Mélissos de Samos

Biographie

Mélissos, fils d’Ithagène, est un philosophe présocratique et l’un des représentants, avec Zénon d’Élée, de l’école éléatique.

Il est né sur l’île grecque de Samos aux alentours du 5e siècle avant Jésus-Christ. Il n’existe pas beaucoup de documents historiques sur sa vie, mais on sait qu’il était un marin expérimenté, et qu’il a même commandé l’escadron de Samos pour vaincre les Athéniens en 440 avant Jésus-Christ. En outre, Mélissos était également un homme politique.

Ouvrages

L’œuvre principale de Mélissos de Samos est intitulée Sur la nature, également connue sous le nom de Sur l’être.

Il s’agit d’un poème en prose dans lequel il défend principalement la théorie de l’être de Parménide. Cependant, il ne reste que quelques fragments de cette œuvre.

Les principales idées de Mélissos

Sur l’être

Mélissos défendait la doctrine philosophique de l’école éléatique, dont le principal représentant était Parménide, et dont la thèse principale était que l’être était immobile et un.

Dans l’un des fragments de son œuvre, Mélissos déclare :

L’être a toujours été ce qu’il était et sera toujours, car s’il avait été engendré, avant d’être engendré, il ne serait rien. Mais si rien n’était, rien ne pourrait être généré à partir de rien.

Par conséquent, pour lui, il serait absurde d’affirmer que l’être a une origine dans le temps. L’être est éternel et unique, il a toujours été et sera toujours, sans commencement ni fin. L’être est illimité.

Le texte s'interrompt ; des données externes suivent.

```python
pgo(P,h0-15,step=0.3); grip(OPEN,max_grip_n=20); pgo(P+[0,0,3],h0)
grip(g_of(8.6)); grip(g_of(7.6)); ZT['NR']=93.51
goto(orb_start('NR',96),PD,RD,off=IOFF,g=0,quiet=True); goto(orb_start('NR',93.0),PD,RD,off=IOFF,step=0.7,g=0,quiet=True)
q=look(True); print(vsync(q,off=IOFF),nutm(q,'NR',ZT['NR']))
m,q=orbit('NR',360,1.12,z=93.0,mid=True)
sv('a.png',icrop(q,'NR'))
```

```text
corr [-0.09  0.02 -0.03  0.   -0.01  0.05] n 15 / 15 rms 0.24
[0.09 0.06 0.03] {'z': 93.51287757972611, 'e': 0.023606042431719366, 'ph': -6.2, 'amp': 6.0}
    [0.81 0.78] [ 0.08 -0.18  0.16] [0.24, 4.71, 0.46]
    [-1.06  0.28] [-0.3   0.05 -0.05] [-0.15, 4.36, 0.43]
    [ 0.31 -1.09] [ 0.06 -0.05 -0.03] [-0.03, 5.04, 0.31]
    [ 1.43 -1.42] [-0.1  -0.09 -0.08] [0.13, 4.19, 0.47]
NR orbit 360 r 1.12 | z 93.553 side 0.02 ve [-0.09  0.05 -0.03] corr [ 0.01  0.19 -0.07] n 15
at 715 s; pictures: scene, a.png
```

Face à tout cela, il s’ensuit que nos sens ne sont pas fiables, car ils semblent nous montrer que dans le monde il y a des changements, la génération et la corruption des êtres, ainsi que la multiplicité des êtres. Toutes les données des sens sont donc illusoires.

Néanmoins, Mélissos a cherché à améliorer et à corriger certains points de la théorie parménidienne de l’être.

Parménide a soutenu que l’être est fini et limité. Mélissos, au contraire, affirme que l’être est infini car il n’a pas de limites spatiales ou temporelles.

Mélissos affirme que l’être est Un, car s’il y en avait deux, il ne pourrait être infini, puisque l’un serait limité par l’autre.

Il affirme également que l’être un-infini est incorporel, mais pas dans le sens d’être immatériel, mais dans le sens où l’être ne possède aucune figure qui limite ou détermine les corps. Il dit dans un des fragments :

Si l’être est, il doit être un. Si elle est unique, elle ne doit pas avoir de corps. S’il a de l’épaisseur, l’être aurait des parties et ne serait plus un.

L’être ne souffre pas de la douleur, dit Mélissos, car s’il souffrait de la douleur, il ne serait pas toujours et ne posséderait pas la force du sain.

En bref, Mélissos soutient que l’être est :

  • éternel ;
  • un ;
  • sans limites ;
  • non généré, sans début ni fin, indestructible ;
  • homogène
  • inamovible : ne change pas
  • ne souffre pas de la douleur ;

Sur le vide

Dans son travail, Mélissos soutient également que le vide n’existe pas, puisque conceptuellement, le vide n’est rien, et que ce qui n’est rien ne peut exister. Le vide ne bouge pas non plus, car il n’a nulle part où se déplacer, puisqu’il est plein.